4. The Flowchart of the Proposed Algorithm

The complete framework of the proposed BPNN algorithm with different resolution images, called BPNN_DR, is summarized in Figure 4. Assume there are two remotely sensed images with different spatial resolutions (LR and HR) covering the same area. The land-cover proportions of each pixel in the LR image are estimated using the LMM_SC. Meanwhile, the HR classification map is degraded to produce the map with the same resolution of the LR image but with known land-cover proportions per pixel. Then the fractional difference image is generated based on these two types of proportions. The BPNN-based SPM is performed according to the proportion differences. In the training process, the degraded proportions and the HR classification map are the input and output data of the BPNN, respectively; in the testing process, the LR proportion differences are the input data, and the output is the HR land-cover change information.

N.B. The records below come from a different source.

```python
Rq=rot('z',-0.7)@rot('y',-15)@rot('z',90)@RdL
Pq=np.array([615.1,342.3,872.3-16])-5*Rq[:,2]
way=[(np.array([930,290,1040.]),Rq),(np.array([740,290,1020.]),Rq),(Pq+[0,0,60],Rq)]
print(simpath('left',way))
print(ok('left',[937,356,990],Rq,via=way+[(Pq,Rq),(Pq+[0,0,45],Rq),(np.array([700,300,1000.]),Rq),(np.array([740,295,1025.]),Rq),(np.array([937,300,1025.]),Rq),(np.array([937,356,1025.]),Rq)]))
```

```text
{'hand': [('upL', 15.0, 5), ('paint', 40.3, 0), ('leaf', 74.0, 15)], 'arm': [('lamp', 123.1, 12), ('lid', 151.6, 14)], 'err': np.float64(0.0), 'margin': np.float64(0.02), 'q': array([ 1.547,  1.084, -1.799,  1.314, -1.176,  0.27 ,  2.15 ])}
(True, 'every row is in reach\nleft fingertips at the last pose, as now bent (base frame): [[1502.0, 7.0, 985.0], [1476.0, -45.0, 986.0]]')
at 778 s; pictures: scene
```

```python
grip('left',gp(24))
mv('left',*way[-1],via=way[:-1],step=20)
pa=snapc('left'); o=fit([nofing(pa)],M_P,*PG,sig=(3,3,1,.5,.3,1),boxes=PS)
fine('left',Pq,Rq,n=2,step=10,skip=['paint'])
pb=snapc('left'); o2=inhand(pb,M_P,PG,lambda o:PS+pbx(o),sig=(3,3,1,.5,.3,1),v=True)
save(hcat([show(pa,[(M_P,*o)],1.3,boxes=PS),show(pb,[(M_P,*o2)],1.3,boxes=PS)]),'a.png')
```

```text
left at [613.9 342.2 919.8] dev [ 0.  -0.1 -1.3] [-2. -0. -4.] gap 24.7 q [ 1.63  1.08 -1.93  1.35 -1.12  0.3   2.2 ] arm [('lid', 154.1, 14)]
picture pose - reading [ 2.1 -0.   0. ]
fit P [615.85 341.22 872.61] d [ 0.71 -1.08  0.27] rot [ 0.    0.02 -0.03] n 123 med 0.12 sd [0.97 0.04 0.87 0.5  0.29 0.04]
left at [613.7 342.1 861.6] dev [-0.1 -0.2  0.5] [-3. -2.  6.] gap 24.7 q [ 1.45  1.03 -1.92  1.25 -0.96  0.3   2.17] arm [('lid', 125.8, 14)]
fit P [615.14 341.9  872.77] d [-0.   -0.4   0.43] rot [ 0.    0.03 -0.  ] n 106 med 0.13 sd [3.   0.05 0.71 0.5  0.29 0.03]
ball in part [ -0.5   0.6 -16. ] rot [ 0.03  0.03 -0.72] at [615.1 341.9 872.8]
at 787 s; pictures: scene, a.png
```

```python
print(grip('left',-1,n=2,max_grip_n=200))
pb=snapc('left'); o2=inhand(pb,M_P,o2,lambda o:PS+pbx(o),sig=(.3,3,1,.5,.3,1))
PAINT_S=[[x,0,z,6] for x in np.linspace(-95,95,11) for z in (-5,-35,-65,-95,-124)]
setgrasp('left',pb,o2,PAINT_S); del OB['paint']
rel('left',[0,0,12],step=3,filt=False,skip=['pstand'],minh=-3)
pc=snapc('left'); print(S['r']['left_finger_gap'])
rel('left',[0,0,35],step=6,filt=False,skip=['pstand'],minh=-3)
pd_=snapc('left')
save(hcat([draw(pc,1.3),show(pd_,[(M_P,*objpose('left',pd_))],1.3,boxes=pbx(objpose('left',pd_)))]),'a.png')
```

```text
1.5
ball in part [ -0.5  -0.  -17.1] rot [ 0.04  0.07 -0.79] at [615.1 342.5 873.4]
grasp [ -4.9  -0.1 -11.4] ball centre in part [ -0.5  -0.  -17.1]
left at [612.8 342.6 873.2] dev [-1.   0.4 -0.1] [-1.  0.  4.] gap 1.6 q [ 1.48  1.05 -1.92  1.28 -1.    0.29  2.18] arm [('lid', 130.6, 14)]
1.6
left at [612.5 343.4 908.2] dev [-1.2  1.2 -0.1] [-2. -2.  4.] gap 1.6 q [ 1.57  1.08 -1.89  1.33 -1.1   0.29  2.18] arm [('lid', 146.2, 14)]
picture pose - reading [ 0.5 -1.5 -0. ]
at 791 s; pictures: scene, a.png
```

5. Experiments and Analysis

In our experiment, four state-of-the-art methods are used to compare with the BPNN_DR, including the bilinear interpolation-based model (BI) [36], PSA model [14], and HNN model [17]. In addition, the LR image can be super-mapped using BPNN-based SPM. After that, the sub-pixel change detection map is produced by directly comparing the SPM result with the known HR map. For convenience, it is called the BPNN_SPM model. These methods all borrow information from the HR image to improve the accuracy of the SLCCD.

5.1. Synthetic Data Test

The data set consisted of two Landsat Thematic Mapper (TM) images at 30-m spatial resolution, covering the urban area of Wuhan, Hubei, China. A mixed sub-scene (280 columns, 200 lines) with 6 bands was extracted from the original image acquired in 1986 and 2000, respectively (Figure 5a,b). They are classified into three major classes, water (Class 1), vegetation (Class 2), and urban areas (Class 3), using a support vector machine (SVM). The training data are chosen from the images without change. The reference land-cover change map with fine spatial resolution can be extracted by comparing these two classification maps. In this experiment, the HR image postdates the LR one, and is simulated to test the performance of the algorithms. That is, the degraded LR image in 1986 (Figure 5c) and the HR image in 2000 (Figure 5b) are used. As shown in Figure 5c, the LR image is created by degrading Figure 5a with a spatial averaging filter, and the degrading scale factor S = 8.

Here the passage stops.